Malgré le changement de ton, les liens avec l’histoire de Castlevania vont bien plus loin que le simple nom de Belmont et dans la structure du jeu. Réparti sur 46 étapes, le voyage de Gabriel est non seulement presque parallèle aux 40 jours et 40 nuits de Jésus, mais aussi au format de Super Castlevania IV – et de la récente série animée Castlevania. Il est facile d’imaginer chacune de ces histoires discrètes d’héroïsme comme des épisodes autonomes de 20 minutes, avec leurs propres titres sinistres : Gabriel contre le Titan de glace, Gabriel dans le repaire des araignées géantes.
Ces ambitions narratives plus grandes sont évidentes dans le pouvoir de star du casting de Lords Of Shadow – un signe, peut-être, de l’implication du producteur Hideo Kojima. Racontant les introductions des chapitres, Patrick Stewart lit ses lignes avec un ténor inquiétant. Gabriel lui-même – grand, volumineux, avec des cheveux fabuleux – gagne en gravité auprès de Robert Carlyle, bien que jouant le type fort et silencieux, l’acteur n’a pas grand-chose à faire. (En supposant, au moins, qu’il n’a pas également enregistré les bruits d’effort associés au combat et à l’escalade des murs.)

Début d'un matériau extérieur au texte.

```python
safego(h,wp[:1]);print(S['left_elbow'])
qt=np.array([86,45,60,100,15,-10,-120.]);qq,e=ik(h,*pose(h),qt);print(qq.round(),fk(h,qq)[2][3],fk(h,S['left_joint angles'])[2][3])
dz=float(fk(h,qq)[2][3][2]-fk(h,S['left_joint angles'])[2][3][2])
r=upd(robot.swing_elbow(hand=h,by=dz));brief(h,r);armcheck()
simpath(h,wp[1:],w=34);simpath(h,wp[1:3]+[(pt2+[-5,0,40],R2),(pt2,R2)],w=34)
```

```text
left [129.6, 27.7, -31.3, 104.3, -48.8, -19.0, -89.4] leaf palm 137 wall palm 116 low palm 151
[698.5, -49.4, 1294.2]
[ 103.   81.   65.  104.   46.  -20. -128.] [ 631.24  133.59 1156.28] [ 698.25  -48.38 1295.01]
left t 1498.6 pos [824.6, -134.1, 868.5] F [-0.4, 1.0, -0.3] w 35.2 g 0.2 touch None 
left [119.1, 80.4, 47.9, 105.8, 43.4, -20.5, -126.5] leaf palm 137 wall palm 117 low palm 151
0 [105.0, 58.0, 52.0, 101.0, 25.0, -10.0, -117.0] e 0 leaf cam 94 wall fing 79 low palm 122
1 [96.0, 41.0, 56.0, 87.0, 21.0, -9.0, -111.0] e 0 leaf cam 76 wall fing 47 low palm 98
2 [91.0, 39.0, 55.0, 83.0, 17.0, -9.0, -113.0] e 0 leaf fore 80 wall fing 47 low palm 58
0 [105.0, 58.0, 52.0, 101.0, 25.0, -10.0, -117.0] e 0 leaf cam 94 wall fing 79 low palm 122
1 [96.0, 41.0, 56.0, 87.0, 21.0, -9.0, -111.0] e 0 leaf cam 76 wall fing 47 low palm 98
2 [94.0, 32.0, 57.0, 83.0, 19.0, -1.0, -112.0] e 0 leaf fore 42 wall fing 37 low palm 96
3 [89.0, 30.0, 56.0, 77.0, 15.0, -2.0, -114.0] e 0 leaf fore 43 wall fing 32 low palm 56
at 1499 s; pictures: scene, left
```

Un pouvoir supplémentaire vient alors d’un monde et d’une mythologie qui parviennent à rester cohérents même s’ils sont divisés en morceaux de la taille d’un canapé. La première étape de l’aventure, dans laquelle Gabriel recherche le Gardien du Lac – un vieux dieu païen qu’il espère pouvoir aider, puisque sa propre divinité est hors ligne – établit les normes. Vous ne vous contentez pas de vous contenter de subalternes pour devenir un patron ; vous travaillez sur des sites spécifiques et abandonnés pour atteindre une légende ermite poussée aux limites de l’existence par la montée du monothéisme.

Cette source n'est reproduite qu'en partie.